Ask what she thinks is the stereotype of farmers and she says, “Well, it’s a bit of the Fred Dagg thing, isn’t it?” A Fred Dagg who now uses emojis. The head of Federated Farmers is fond of the thumbs-up one. She has videos of her foxie-cross, George, on her phone. George, she says, has a bigger Twitter following than she does.

Still, it would come as no surprise to learn that she had baby gumboots instead of booties. Her grandparents were farmers, her mother is a farmer. She lives with Whitmore on the West Coast, near Lake Brunner, on the family farm they bought from his parents. Their daughter, Andi, has recently returned to the farm with her husband. The odd one out in this farming family is Milne’s father, who is an accountant and went to work every day in a suit and tie.

With a calf.

“My whole life he was in a suit … and at the ­weekends he gets his overalls on. He gets stuck in. He loves it and you would swear he ­deliberately found the biggest shit hole or filth hole to get in. He just loved it and he was as much of a hindrance as a help for Mum, because she had all her systems in place … You couldn’t fault the enthusiasm, but if there was someone who was going to stand in the wrong place, it would be Dad!”

She had what sounds like an idyllic childhood for “a tomboy” – she has two brothers either side of her – mucking about on the farm, “in the scrub or the bush or running around the creek doing our own thing”.

On Christmas holidays they would go to her maternal grandparents’ farm in South Westland and play 500 by candlelight “after the generator was turned off. That’s where my social skills – or lack of, depending on your viewpoint – came from. Grandad would take us up the side creeks of the Mahitahi River and Flagstaff Creek to rescue native fish stranded in pools.”

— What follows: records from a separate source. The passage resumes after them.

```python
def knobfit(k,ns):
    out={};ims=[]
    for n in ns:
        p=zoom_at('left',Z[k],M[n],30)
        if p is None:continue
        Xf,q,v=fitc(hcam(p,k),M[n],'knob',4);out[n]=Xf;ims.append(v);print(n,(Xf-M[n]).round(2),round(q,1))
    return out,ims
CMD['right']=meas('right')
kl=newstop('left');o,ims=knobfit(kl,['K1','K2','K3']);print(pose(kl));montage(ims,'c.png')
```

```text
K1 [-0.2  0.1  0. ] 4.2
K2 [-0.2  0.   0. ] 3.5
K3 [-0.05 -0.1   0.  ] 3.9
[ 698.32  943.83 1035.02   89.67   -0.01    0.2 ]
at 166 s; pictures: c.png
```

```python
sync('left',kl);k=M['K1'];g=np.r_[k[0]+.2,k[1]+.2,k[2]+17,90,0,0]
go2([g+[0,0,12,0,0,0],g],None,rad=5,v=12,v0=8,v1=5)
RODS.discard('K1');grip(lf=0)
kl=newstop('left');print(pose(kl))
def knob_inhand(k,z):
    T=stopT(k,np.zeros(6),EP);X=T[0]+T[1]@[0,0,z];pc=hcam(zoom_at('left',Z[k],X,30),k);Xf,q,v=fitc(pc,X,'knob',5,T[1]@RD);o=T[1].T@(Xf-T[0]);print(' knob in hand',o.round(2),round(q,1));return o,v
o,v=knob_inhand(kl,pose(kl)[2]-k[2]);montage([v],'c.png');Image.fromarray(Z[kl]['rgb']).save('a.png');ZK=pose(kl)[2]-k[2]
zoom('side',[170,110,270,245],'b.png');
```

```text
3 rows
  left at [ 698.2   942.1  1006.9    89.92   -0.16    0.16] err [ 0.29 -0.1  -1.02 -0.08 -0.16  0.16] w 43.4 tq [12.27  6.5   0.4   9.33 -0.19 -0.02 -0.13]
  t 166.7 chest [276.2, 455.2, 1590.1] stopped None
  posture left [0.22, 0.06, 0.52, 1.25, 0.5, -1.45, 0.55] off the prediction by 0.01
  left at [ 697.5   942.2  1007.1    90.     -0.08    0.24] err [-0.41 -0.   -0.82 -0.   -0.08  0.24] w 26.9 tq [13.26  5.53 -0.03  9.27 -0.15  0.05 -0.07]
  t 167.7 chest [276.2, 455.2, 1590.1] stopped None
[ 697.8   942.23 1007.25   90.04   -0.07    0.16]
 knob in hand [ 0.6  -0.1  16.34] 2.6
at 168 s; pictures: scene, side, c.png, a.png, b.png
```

She met Ian at “the lake” when she was about 15 and he was 19. They have never married. That would involve a frock, heels and the dreaded make-up. She had Andi when she was 18. She was supposed to be a good Catholic girl. Did her parents mind? “They were as shocked as hell!” Was she? “It wasn’t what I’d planned, put it that way.”

I ask “Is Ian lovely?”, and she snorts like mad. “Ha, ha, ha. He’s hardly someone you’d describe as lovely. Well, he’s my soulmate. It’s why it’s worked, I suppose. There’s things he does that piss me off. Oh, just normal man shit that they do at times, and then there’s things he’ll do out of left field, and I’ll think: ‘How the hell did that fellow think of that?’”

She means romantic things. “It depends on what you think is romantic, doesn’t it?” What would she think of as romantic? “Ha. Let’s not even go there. No, he’s bought me the odd bouquet of flowers.”

I thought she might prefer a new tyre for the tractor. So, does she like to get a bouquet of flowers? “I really did like it. He’d been away on a tahr-hunting trip for 10 days and on the way home he thought, ‘I’ve had some fun. Better look after the old lady a bit.’” That is very sweet. “Yeah. That’s not your stereotypical West Coast farming bloke, is it?”

And she is not your stereotypical West Coast farming sheila. She is a volunteer firefighter, she shoots but also schmoozes. Is she any good at schmoozing? “I’m a West Coaster. I can do anything. And I’m a girl. I can do anything.”